Он повесил трубку, а я тут же бросился к бару и опрокинул стаканчик, чтобы собраться с мыслями. Надо было успокоиться, сесть и спокойно осмыслить весь разговор.
Первое, что я сделал после некоторого раздумья, — разрядил пистолет Монахэна и оставил его на видном месте на крышке бара. Вынутые патроны завернул в газету и выбросил в мусоропровод.
С приготовлениями было таким образом покончено. Оставалось ждать. А вот это, как известно, — мучительная процедура. Секунды слишком медленно складывались в минуты.

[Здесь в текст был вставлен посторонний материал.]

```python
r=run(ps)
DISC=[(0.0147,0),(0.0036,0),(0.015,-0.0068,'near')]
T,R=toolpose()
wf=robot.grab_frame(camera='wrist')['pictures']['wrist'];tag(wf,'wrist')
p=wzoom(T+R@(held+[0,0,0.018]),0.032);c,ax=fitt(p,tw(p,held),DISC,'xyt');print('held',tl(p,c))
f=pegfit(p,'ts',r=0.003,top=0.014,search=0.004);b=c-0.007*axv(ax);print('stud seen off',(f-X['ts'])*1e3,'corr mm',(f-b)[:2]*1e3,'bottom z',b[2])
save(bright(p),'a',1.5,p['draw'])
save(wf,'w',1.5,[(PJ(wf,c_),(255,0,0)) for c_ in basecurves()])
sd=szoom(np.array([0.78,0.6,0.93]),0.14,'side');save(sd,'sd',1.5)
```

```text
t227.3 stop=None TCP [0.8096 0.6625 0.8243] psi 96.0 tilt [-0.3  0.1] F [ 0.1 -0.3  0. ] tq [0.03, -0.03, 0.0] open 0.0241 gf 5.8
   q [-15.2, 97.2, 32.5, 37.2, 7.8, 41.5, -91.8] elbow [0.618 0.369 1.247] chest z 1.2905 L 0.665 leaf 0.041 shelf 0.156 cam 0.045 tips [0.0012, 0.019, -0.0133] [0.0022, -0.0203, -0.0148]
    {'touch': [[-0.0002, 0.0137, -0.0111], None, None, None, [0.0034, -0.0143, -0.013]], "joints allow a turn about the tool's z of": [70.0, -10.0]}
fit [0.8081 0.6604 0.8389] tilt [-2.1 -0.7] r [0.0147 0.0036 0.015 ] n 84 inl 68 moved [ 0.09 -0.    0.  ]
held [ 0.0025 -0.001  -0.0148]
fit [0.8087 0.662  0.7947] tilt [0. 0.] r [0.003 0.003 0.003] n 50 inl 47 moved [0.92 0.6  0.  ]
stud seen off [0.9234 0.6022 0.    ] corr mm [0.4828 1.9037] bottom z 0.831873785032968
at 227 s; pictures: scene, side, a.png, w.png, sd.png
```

Я без перерыва курил, выкладывая окурки в пепельнице равнобедренной пирамидой.
Прошел почти час после разговора с Линдерманом-старшим, когда в дверь позвонили. Я внутренне настроился на визит Майка, но на пороге стоял не он.
Теодор Альтман быстро прошел мимо меня в прихожую. На нем прекрасно сидел бирюзовый спортивный пиджак в морском стиле с блестящими пуговицами. Светлые серые брюки контрастировали с оранжевой шелковой рубашкой. Портняжное искусство венчал лихо закрученный пестрый шейный платок. Кто бы мне объяснил: этот Альтман комбинировал свои вещи с каким-то особым шиком либо был обыкновенным дальтоником? Но я не успел достаточно полно развить мелькнувшую мысль. Кинорежиссер с некоторым удивлением повернулся ко мне:
— Прямо странно, что вы оказались дома, Холман.